A BRONZE EQUESTERIAN GROUP OF MARCUS AURELIUS

AFTER THE ANTIQUE, 16TH OR 17TH CENTURY

Details
A BRONZE EQUESTERIAN GROUP OF MARCUS AURELIUS
AFTER THE ANTIQUE, 16TH OR 17TH CENTURY
On an architectural, ebonised wooden pedestal; the figure cast separately; the underneath of the pedestal with a wax seal of Frankfurt, possible a customs seal.
Dark brown patina; drill holes to the emperor's drapery and horse's back for attachment.
23.5/8 in. (60 cm.) high, overall
Literature
COMPARATIVE LITERATURE:
F. Haskell and N. Penny, Taste and the Antique - The Lure of Classical Sculpture 1500-1900, New Haven and London, 1981, pp. 252-255.

Lot Essay

Apart from the groups of Alexander and Bucephalus, the life-size equestarian bronze of Marcus Aurelius is the only important sculpture to survive from antiquity unburied.
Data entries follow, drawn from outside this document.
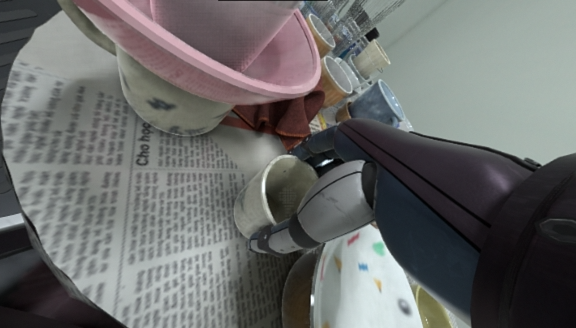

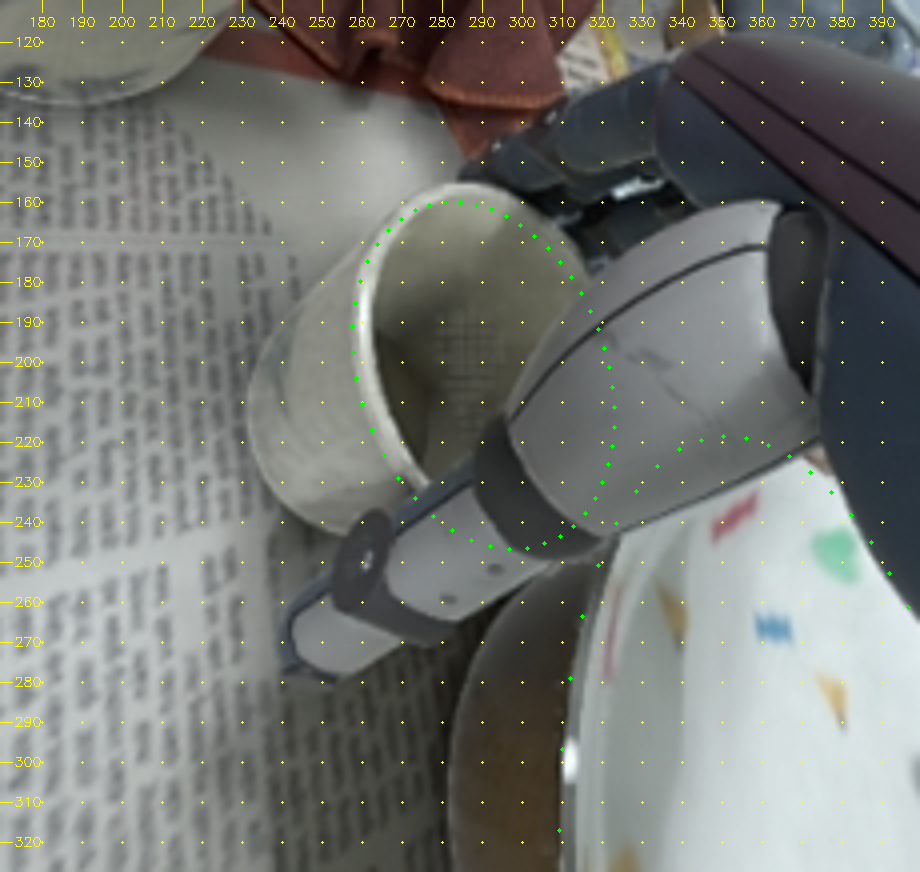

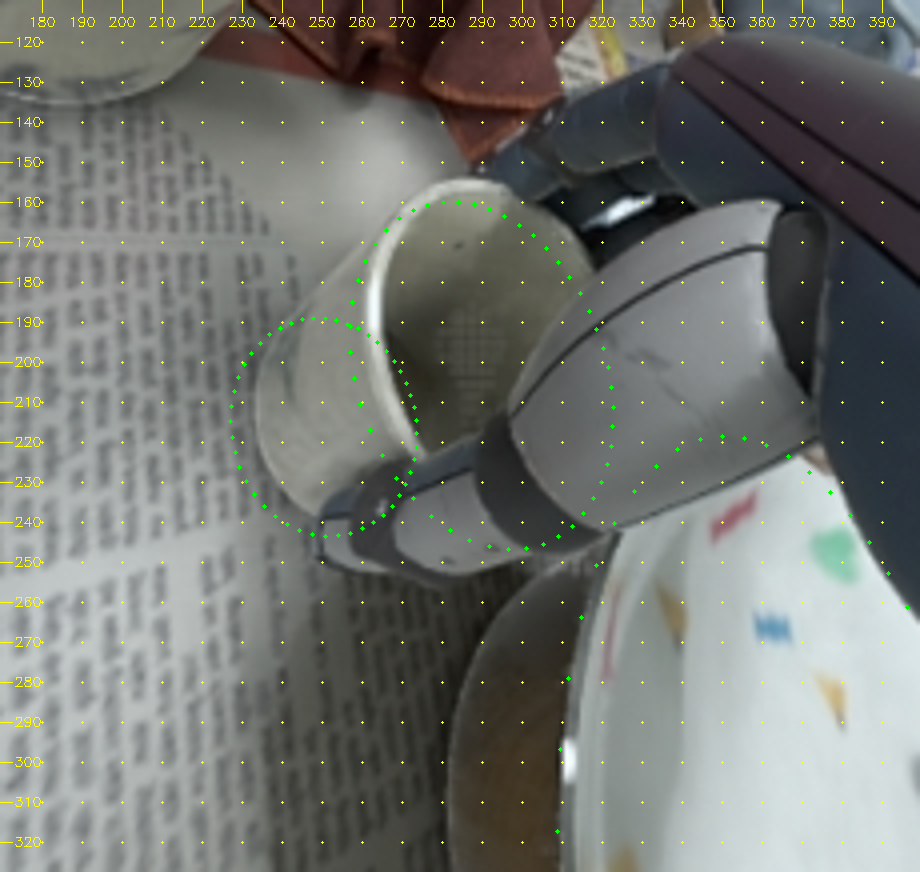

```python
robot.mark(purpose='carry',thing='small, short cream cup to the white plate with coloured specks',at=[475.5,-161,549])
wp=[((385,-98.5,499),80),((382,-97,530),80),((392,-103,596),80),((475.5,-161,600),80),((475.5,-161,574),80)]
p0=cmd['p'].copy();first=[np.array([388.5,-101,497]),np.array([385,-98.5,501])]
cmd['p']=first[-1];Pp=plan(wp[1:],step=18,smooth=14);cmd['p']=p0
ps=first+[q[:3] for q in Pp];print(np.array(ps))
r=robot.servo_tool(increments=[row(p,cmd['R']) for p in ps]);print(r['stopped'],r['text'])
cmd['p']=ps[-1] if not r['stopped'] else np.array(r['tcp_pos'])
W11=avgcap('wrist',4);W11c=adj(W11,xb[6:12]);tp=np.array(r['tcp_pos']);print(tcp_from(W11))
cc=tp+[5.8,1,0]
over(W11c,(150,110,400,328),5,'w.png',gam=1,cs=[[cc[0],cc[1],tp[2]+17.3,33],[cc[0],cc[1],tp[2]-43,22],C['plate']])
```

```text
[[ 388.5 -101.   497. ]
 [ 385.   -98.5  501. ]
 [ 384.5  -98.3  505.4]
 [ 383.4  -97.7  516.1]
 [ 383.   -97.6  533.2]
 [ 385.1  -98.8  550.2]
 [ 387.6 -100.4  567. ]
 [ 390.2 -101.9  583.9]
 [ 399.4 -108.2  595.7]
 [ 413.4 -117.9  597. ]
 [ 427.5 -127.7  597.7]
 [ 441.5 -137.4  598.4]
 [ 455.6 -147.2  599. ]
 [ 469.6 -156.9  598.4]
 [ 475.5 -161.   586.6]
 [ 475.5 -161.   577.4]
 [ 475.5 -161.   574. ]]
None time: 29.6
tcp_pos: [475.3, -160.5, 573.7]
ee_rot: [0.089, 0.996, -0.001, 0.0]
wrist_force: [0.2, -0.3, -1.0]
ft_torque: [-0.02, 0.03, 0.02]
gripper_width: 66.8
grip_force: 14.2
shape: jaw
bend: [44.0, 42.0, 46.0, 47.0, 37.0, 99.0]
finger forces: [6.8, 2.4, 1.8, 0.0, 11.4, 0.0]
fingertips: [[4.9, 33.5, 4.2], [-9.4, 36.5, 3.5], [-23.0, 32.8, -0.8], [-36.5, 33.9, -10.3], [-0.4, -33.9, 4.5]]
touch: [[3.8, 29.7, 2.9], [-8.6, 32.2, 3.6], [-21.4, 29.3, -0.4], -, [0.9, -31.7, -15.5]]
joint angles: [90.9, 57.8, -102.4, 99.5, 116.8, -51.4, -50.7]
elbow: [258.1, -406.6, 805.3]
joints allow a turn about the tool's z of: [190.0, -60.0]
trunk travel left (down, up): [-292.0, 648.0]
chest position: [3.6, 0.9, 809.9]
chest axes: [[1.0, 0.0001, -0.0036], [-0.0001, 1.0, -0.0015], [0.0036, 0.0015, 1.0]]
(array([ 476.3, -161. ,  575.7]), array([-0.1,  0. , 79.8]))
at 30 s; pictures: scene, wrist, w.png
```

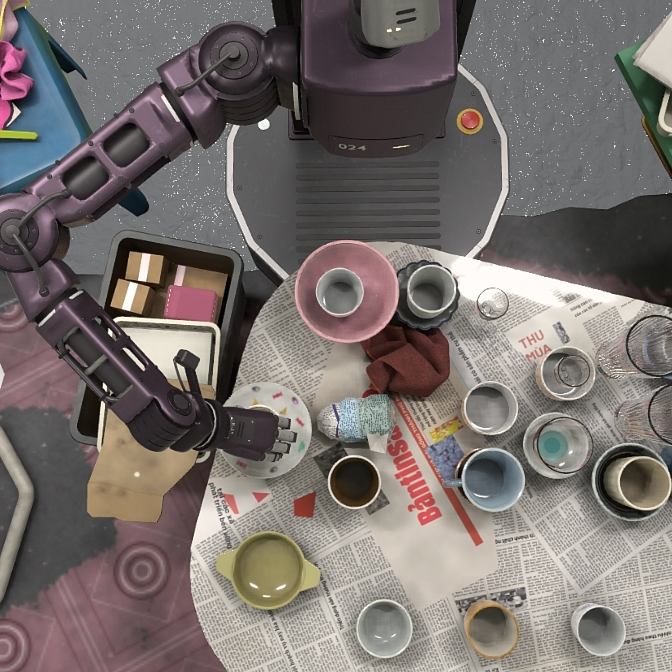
Its survival through the fall of paganism was probably aided by the rider's false identification as Constantine, the first Christian Emperor. The figure had been variously identified until the humanist Bartolomeo Platina, later librarian to Sixtus IV (1471-84), suggested an attribution to Marcus Aurelius. Nevertheless, this identification did not become universally accepted until about 1600. The bronze was one of the most admired antique statues and apart from numerous small copies in plaster, bronze and on intaglios and cameos, many large-scale versions were made - François I probably had one executed and sent to Fontainebleau. Ultimately almost every equestarian portrait statue is to some degree indebted to the Marcus Aurelius for inspiration.